Once again Keogh distinguished himself as a dependable and gallant officer on the Union side. He died with Custer at the Battle of the Greasy Grass” Little Big Horn” River, when Sitting Bull’s 2,000 warriors defeated the 600 troopers of the 7th Cavalry on 25th June 1876. Most of Custer’s men were recent Irish and German immigrants, nervous and ill-trained. Remembered by the Indians for the atrocities committed against their people, the dead soldiers’ bodies were mutilated, except for Keogh, out of respect for an Agnus Dei medallion hanging from his neck.
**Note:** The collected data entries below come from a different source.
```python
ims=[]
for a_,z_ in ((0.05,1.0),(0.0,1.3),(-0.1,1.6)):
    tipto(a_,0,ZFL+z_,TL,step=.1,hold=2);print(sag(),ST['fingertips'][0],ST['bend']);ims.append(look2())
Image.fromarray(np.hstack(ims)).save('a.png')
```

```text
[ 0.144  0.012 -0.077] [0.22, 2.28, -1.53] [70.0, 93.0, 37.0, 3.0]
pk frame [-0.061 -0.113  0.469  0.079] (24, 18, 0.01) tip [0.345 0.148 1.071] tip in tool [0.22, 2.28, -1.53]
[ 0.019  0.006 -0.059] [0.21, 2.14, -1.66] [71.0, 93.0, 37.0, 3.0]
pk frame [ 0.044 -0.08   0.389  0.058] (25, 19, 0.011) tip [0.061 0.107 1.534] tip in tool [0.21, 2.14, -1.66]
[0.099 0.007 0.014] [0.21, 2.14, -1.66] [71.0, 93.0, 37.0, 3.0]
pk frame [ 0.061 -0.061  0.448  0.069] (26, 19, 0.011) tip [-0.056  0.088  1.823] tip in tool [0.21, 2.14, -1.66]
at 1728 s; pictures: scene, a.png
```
This Battle was to become one of the iconic moments of the so called romantic Old West, which was neither old nor romantic since the West was an unstable frontier of convulsive change and the epitome of the worst form of capitalistic colonialism against the traditional values of the indigenous people of the Lakota and Cheyenne. Throughout all the various Indian uprisings which punctuated the early history of America, the central thread was to be the Indians’ attempt to put a stop to the continuing White, or as the Lakota called them ”Wasichu”, encroachments on their lands. The Indians fought bravely and the Battle of the Greasy Grass River was to be their most prominent victory, although even this was a closer run thing than most people realise. More usually they suffered continuing defeats, including the infamous needless massacre of nearly 250 Indian women, men and children at Wounded Knee Creek in South Dakota on 29th December, 1890. And that is why on the 25th June, 2010 at the Somme Museum, Conlig, we will say a prayer for them in Lakota and also in memory of those Indian people such as the Mohawks, who suffered and died for the British cause.
Ed: I have BURY MY HEART AT WOUNDED KNEE on my shelves. And I’m an admirer of George Macdonald Frazer’s FLASHMAN historical series of novels. One of these dealt with the Greasy Grass – from both sides.
Then I’ve seen a DISCOVERY CHANNEL documentary on the same. Based on the distribution of cartridges found on the site, there’s been a reevaluation. The fight lasted only a few minutes.
Dr Adamson’s response: The soldiers were paralysed with fear and could not fight properly at the end. There was good documentary evidence on the Indian side. If Custer’s subordinates had come to his aid quicker he would have won.